Think about Columbus Day. How many of us have been raised to accept the doctrine of discovery? Think about Thanksgiving. How many of us accept the image of smiling Indians surrounded by smiling Pilgrims? Smiling victims embracing their smiling executioners? In light of the holocaust, it is a macabre image. In light of racist propaganda, it is a powerfully effective image. If we believe it, we are part of it. We are part of the dream.

The central purpose of diverting our attention is to keep us from focusing on the real reason for the American holocaust. Western racist propaganda has told the American public that the conflict between Western colonialism and Native America was a conflict over "things" - land, gold, or furs. Western colonizers needed these "things," and Native People had them but were supposedly too primitive to use them. The struggle over possession of them was tragic but necessary, we are told.

This is the logic of racism, and it has been widely accepted as historical fact. In truth, however, the holocaust was not carried out for the sake of "things." It was the result of the longest continuous religious war in human history. Native People were slaughtered because they did not share "the dream."

The West has conducted a capitalist jihad against Native America. It has sought to convert Native People to the doctrine that Western capitalism is the best of all possible worlds. In response, Native People have maintained a guerrilla war against their oppressors. They have resisted conversion and held fast to the traditional spiritual center of their own way of life. They have kept an alternative alive.

The alternative of Native America is the alternative of the tribe over against the capitalist state. It can be symbolized as the horizontal against the vertical. Native civilization in North America represented a political, social, and economic system that radiated out from a religious center through the communal network of extended family and kinship.

In contrast, colonial capitalism represents a vertical hierarchy of economic and political privilege exclusive of spiritual values that places men and women in an artificial competition based on race, class, and gender. The choice offered to Native People by capitalism was clear: convert or die. The grim statistics of the American holocaust bear silent tribute to the decision made by generations of Native People.

THE LESSON TO BE learned from the Native experience is that all of us still have a choice. Native America still stands. It has survived the holocaust. It has endured the propaganda. It continues to resist the American Dream state. The religious war goes on, and Native People are in it for the duration. As veterans of the struggle against colonialism, capitalism, and racism, they are still in the field. Though few in number and often without allies, they represent an unbeaten alternative to business-as-usual in the great American technocracy.
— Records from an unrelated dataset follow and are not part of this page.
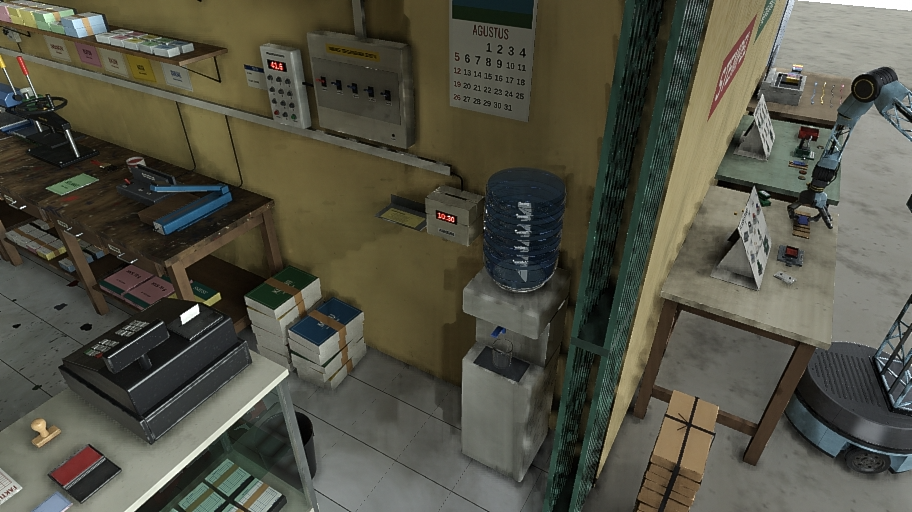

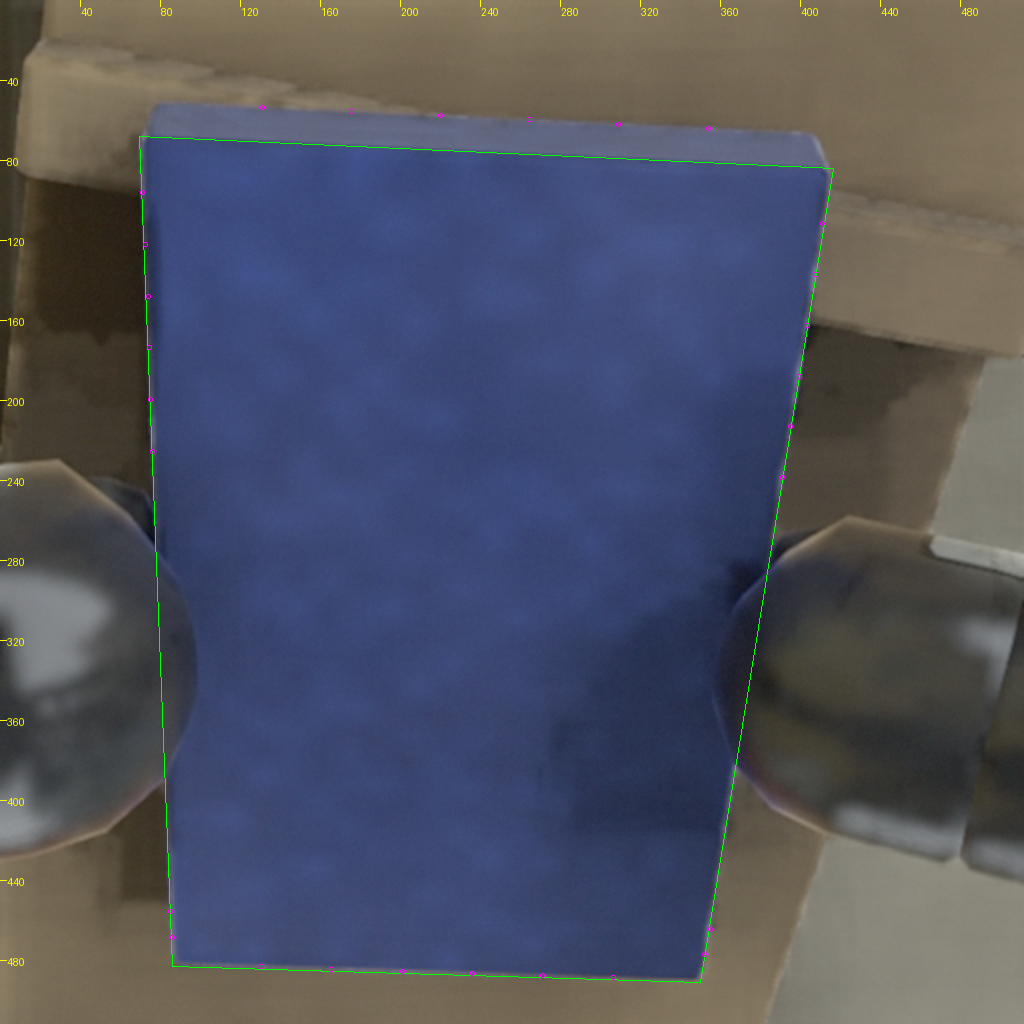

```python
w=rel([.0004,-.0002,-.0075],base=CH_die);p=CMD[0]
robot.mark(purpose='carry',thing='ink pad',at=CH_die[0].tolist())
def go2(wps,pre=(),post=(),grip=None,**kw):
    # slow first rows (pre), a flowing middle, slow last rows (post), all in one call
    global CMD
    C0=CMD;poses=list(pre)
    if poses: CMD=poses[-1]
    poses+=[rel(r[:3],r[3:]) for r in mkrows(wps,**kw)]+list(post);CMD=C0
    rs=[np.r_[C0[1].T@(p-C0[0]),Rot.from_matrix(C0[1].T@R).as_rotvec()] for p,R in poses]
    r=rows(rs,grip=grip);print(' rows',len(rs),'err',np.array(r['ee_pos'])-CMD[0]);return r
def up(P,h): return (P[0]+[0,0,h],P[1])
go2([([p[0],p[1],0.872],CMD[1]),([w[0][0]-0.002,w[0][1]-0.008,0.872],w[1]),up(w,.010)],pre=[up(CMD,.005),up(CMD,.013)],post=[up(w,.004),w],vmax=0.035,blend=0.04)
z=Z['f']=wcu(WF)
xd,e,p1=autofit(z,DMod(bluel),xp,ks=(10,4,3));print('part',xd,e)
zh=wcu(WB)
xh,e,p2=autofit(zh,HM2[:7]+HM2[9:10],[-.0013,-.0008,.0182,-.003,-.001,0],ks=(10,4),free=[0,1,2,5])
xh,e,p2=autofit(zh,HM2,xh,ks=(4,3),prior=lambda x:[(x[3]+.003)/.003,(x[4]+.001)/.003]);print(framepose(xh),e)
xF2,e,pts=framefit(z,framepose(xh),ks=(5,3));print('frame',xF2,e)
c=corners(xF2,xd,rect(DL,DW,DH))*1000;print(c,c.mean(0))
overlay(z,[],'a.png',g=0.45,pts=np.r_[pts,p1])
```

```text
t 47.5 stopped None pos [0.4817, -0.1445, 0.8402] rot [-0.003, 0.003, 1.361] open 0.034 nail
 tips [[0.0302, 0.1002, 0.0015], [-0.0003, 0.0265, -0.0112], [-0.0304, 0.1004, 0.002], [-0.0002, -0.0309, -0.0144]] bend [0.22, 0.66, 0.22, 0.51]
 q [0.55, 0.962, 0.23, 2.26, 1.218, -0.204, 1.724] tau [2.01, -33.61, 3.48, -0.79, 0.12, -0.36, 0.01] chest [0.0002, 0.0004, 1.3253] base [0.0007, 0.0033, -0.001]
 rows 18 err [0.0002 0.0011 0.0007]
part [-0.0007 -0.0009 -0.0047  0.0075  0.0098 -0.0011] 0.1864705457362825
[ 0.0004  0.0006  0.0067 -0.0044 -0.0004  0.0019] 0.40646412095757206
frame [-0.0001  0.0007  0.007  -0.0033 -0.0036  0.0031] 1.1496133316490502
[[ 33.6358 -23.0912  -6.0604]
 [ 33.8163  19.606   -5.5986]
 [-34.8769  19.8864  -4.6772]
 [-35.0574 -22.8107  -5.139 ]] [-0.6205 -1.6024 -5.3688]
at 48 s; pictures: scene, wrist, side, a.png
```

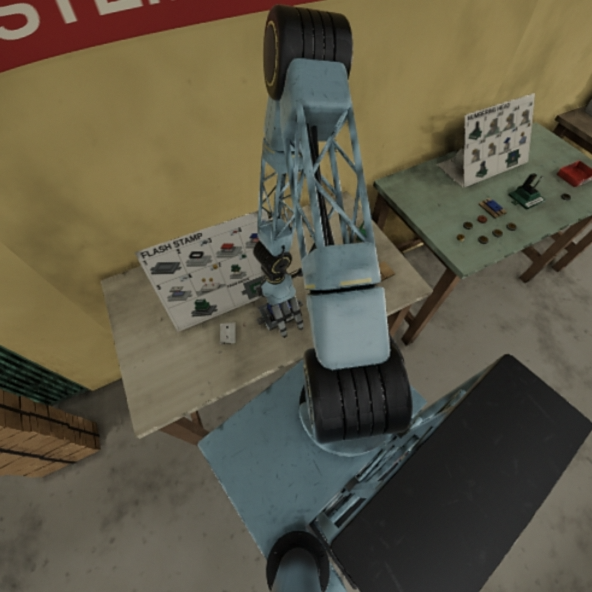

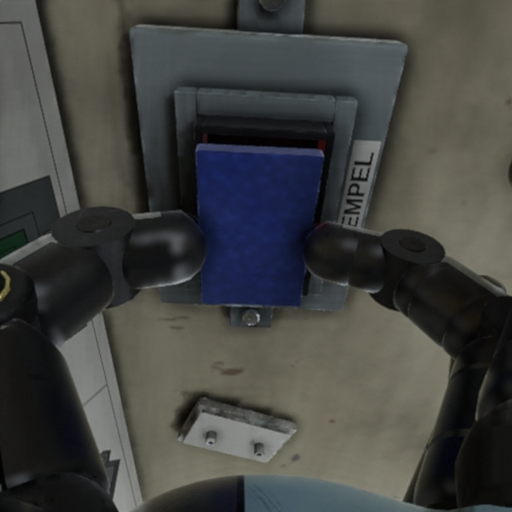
When people of color gather to discuss racism, they should consider the men and women who have sacrificed so much to keep this alternative alive. Native People do not share the assumptions and mythologies of their oppressors. They do not simply want a higher place on the pyramid of capitalism; they do not want a bigger piece of the action for themselves; they do not aspire to joining the middle class. They do not want more. As the tribe they want enough for all to share equally.

The tribe as a metaphor for community is dangerous. It is dangerous to colonial capitalism. It is dangerous to racism. It is dangerous because it is a symbol for the strength of the oppressed. It is an inclusive symbol for all men and women who want to wake up from the dream. It says to people of all colors and cultures: There is a better way. Let go of the myths and the images and the empty promises. Join hands in the strong bond of kinship. Become a tribe. Fight back. Let the victims be redeemed and the survivors set free. The struggle will soon be 500 years old. Now is the time to decide.

Steve Charleston was director of the cross-cultural studies program at Luther-Northwestern Theological Seminary in St. Paul, Minnesota and was an Episcopal priest at the time this article appeared. He is a citizen of the Choctaw Nation.